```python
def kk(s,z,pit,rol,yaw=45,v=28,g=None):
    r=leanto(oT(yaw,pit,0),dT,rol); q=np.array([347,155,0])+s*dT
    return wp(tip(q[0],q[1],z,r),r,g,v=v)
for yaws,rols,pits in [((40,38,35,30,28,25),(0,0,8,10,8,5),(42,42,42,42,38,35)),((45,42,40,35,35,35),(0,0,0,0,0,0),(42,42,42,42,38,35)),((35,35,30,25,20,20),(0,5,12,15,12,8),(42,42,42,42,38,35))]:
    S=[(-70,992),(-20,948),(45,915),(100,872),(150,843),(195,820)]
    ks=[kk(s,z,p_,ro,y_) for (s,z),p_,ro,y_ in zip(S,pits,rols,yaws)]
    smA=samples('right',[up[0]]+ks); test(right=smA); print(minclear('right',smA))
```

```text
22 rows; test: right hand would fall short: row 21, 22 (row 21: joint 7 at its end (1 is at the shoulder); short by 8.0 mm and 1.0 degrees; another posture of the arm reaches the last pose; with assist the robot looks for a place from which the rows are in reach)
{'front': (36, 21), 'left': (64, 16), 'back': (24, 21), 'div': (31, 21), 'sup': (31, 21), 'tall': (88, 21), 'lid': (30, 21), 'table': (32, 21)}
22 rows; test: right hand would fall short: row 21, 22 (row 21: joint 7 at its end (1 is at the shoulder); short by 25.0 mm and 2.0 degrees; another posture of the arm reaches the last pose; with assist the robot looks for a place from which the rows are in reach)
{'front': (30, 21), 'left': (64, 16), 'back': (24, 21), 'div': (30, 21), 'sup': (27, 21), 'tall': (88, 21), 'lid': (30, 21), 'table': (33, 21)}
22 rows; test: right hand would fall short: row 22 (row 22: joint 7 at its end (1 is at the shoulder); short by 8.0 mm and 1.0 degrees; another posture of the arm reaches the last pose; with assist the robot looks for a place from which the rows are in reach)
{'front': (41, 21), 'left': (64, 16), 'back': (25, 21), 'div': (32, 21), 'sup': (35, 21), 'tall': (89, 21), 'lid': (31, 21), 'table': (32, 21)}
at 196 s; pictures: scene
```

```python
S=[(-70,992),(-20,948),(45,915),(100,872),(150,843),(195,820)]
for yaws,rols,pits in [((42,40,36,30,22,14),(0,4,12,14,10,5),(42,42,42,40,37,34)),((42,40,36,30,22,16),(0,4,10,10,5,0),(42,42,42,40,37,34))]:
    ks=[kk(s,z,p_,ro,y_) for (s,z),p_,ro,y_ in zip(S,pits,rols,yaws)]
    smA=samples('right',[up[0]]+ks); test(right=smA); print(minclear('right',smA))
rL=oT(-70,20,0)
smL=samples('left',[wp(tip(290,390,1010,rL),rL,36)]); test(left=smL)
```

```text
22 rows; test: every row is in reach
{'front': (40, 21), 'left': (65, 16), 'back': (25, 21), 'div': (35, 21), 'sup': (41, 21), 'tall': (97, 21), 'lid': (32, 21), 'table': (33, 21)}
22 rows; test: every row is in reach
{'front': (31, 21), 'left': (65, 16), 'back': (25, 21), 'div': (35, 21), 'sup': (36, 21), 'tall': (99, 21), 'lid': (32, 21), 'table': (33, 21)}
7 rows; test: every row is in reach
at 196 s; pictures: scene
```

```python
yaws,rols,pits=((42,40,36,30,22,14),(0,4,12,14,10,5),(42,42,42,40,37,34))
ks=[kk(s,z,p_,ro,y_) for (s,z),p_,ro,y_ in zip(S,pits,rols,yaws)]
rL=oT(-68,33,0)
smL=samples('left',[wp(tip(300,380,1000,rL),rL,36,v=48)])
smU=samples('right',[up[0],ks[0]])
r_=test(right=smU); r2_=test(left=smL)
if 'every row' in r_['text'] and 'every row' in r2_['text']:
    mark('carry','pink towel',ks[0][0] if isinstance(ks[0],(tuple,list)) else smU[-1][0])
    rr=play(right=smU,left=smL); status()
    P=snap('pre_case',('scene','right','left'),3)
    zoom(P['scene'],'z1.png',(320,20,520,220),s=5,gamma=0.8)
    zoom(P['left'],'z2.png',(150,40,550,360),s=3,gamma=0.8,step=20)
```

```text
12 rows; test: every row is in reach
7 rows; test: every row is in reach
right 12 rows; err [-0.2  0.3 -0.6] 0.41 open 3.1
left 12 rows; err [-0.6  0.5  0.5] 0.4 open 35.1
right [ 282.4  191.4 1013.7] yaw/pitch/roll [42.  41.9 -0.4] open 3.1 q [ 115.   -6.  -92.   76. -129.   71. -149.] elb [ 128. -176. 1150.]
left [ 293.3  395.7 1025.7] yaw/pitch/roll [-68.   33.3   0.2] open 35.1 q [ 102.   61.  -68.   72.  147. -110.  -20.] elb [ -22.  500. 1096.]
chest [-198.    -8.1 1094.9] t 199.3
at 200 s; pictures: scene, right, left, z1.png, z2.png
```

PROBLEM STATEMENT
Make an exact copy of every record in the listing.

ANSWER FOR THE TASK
```python
def kk(s,z,pit,rol,yaw=45,v=28,g=None):
    r=leanto(oT(yaw,pit,0),dT,rol); q=np.array([347,155,0])+s*dT
    return wp(tip(q[0],q[1],z,r),r,g,v=v)
for yaws,rols,pits in [((40,38,35,30,28,25),(0,0,8,10,8,5),(42,42,42,42,38,35)),((45,42,40,35,35,35),(0,0,0,0,0,0),(42,42,42,42,38,35)),((35,35,30,25,20,20),(0,5,12,15,12,8),(42,42,42,42,38,35))]:
    S=[(-70,992),(-20,948),(45,915),(100,872),(150,843),(195,820)]
    ks=[kk(s,z,p_,ro,y_) for (s,z),p_,ro,y_ in zip(S,pits,rols,yaws)]
    smA=samples('right',[up[0]]+ks); test(right=smA); print(minclear('right',smA))
```

```text
22 rows; test: right hand would fall short: row 21, 22 (row 21: joint 7 at its end (1 is at the shoulder); short by 8.0 mm and 1.0 degrees; another posture of the arm reaches the last pose; with assist the robot looks for a place from which the rows are in reach)
{'front': (36, 21), 'left': (64, 16), 'back': (24, 21), 'div': (31, 21), 'sup': (31, 21), 'tall': (88, 21), 'lid': (30, 21), 'table': (32, 21)}
22 rows; test: right hand would fall short: row 21, 22 (row 21: joint 7 at its end (1 is at the shoulder); short by 25.0 mm and 2.0 degrees; another posture of the arm reaches the last pose; with assist the robot looks for a place from which the rows are in reach)
{'front': (30, 21), 'left': (64, 16), 'back': (24, 21), 'div': (30, 21), 'sup': (27, 21), 'tall': (88, 21), 'lid': (30, 21), 'table': (33, 21)}
22 rows; test: right hand would fall short: row 22 (row 22: joint 7 at its end (1 is at the shoulder); short by 8.0 mm and 1.0 degrees; another posture of the arm reaches the last pose; with assist the robot looks for a place from which the rows are in reach)
{'front': (41, 21), 'left': (64, 16), 'back': (25, 21), 'div': (32, 21), 'sup': (35, 21), 'tall': (89, 21), 'lid': (31, 21), 'table': (32, 21)}
at 196 s; pictures: scene
```

```python
S=[(-70,992),(-20,948),(45,915),(100,872),(150,843),(195,820)]
for yaws,rols,pits in [((42,40,36,30,22,14),(0,4,12,14,10,5),(42,42,42,40,37,34)),((42,40,36,30,22,16),(0,4,10,10,5,0),(42,42,42,40,37,34))]:
    ks=[kk(s,z,p_,ro,y_) for (s,z),p_,ro,y_ in zip(S,pits,rols,yaws)]
    smA=samples('right',[up[0]]+ks); test(right=smA); print(minclear('right',smA))
rL=oT(-70,20,0)
smL=samples('left',[wp(tip(290,390,1010,rL),rL,36)]); test(left=smL)
```

```text
22 rows; test: every row is in reach
{'front': (40, 21), 'left': (65, 16), 'back': (25, 21), 'div': (35, 21), 'sup': (41, 21), 'tall': (97, 21), 'lid': (32, 21), 'table': (33, 21)}
22 rows; test: every row is in reach
{'front': (31, 21), 'left': (65, 16), 'back': (25, 21), 'div': (35, 21), 'sup': (36, 21), 'tall': (99, 21), 'lid': (32, 21), 'table': (33, 21)}
7 rows; test: every row is in reach
at 196 s; pictures: scene
```

```python
yaws,rols,pits=((42,40,36,30,22,14),(0,4,12,14,10,5),(42,42,42,40,37,34))
ks=[kk(s,z,p_,ro,y_) for (s,z),p_,ro,y_ in zip(S,pits,rols,yaws)]
rL=oT(-68,33,0)
smL=samples('left',[wp(tip(300,380,1000,rL),rL,36,v=48)])
smU=samples('right',[up[0],ks[0]])
r_=test(right=smU); r2_=test(left=smL)
if 'every row' in r_['text'] and 'every row' in r2_['text']:
    mark('carry','pink towel',ks[0][0] if isinstance(ks[0],(tuple,list)) else smU[-1][0])
    rr=play(right=smU,left=smL); status()
    P=snap('pre_case',('scene','right','left'),3)
    zoom(P['scene'],'z1.png',(320,20,520,220),s=5,gamma=0.8)
    zoom(P['left'],'z2.png',(150,40,550,360),s=3,gamma=0.8,step=20)
```

```text
12 rows; test: every row is in reach
7 rows; test: every row is in reach
right 12 rows; err [-0.2  0.3 -0.6] 0.41 open 3.1
left 12 rows; err [-0.6  0.5  0.5] 0.4 open 35.1
right [ 282.4  191.4 1013.7] yaw/pitch/roll [42.  41.9 -0.4] open 3.1 q [ 115.   -6.  -92.   76. -129.   71. -149.] elb [ 128. -176. 1150.]
left [ 293.3  395.7 1025.7] yaw/pitch/roll [-68.   33.3   0.2] open 35.1 q [ 102.   61.  -68.   72.  147. -110.  -20.] elb [ -22.  500. 1096.]
chest [-198.    -8.1 1094.9] t 199.3
at 200 s; pictures: scene, right, left, z1.png, z2.png
```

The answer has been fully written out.